POPE-EVOLUTION Sep-5-2006 (550 words) xxxi
Participant: Pope's closed seminar didn't focus on intelligent design
By John Thavis
Catholic News Service
ROME (CNS) -- Pope Benedict XVI spent a day guiding a closed-door symposium on evolution, but the U.S. controversy over intelligent design did not figure much in the discussions, a participant said.
The occasion was the annual gathering of former doctoral students of the pope Sept. 1-3; it was hosted in part by the pontiff at his summer villa in Castel Gandolfo, outside Rome.
This year's topic was "Creation and Evolution," and one of the presenters was Austrian Cardinal Christoph Schonborn of Vienna, who has argued against what he called "ideological Darwinism." That prompted media speculation that the pope was considering a shift in the church's general acceptance of the theory of evolution.
But U.S. Jesuit Father Joseph Fessio, who attended the symposium, said nothing was presented at the meeting that "would break new ground or that lays the foundation for a new position."
And while participants discussed the relationship among faith, reason and science, Father Fessio said that "the whole American debate on intelligent design did not occur at all here."
Father Fessio said the overall thrust of the presentations and discussion, in which the pope took an active part, confirmed the idea that the church can live with evolution as an explanation of the "how" of creation, as long as evolutionary theory does not try to exclude a divine cause.
He said the philosophical component was an important part of the symposium, which went beyond the perspectives of religion and natural science.
Some, like Cardinal Schonborn, have argued that there is a way of knowing from the scientific data that there must be a creator who is organizing life development or causing life forms to be ordered in a certain way, Father Fessio said.

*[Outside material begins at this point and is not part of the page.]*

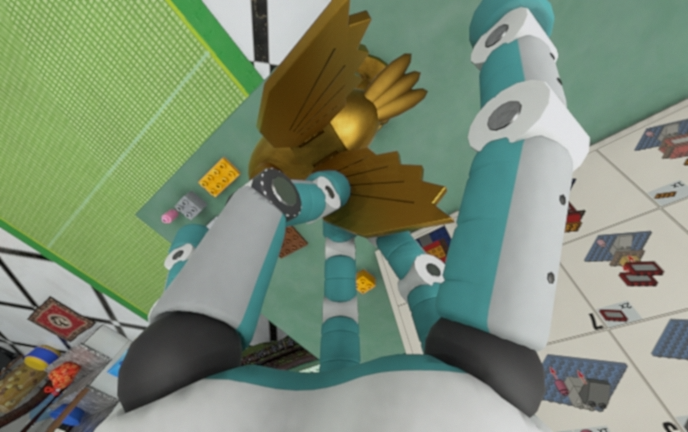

Supporters of intelligent design say there are gaps in evolutionary theory, and they say those gaps can be better explained scientifically by their own theory that a design and purpose are inherent in life-forms that spring from an unnamed intelligence.
Father Fessio said the group met Sept. 1 without the pope, who had scheduled a trip to an Italian sanctuary that day, and heard presentations by Austrian molecular biologist Peter Schuster; German Jesuit Father Paul Elbrich, a professor of natural philosophy; and Robert Spaemann, a German philosopher.
On Sept. 2, with the pope in attendance, those presentations were summarized and Cardinal Schonborn spoke. A wider discussion followed in the afternoon.
Father Fessio said that "at the end, as he always does, the pope beautifully summarized some of the major points of all the presentations and our discussions."
In an unprecedented decision, the pope also encouraged the students to publish the papers and discussions in several languages, because of their high quality, Father Fessio said.
That means that eventually the world will get a firsthand look at the content of the symposium. When the papers are published, Father Fessio said, people will see that the gathering did not mark any significant shift in direction on the church and evolution, but rather a deeper understanding of the challenges it poses.
Father Fessio, who studied under the future Pope Benedict at the University of Regensburg in Germany in the 1970s, is provost of Ave Maria University in Naples, Fla., and founder and editor of Ignatius Press.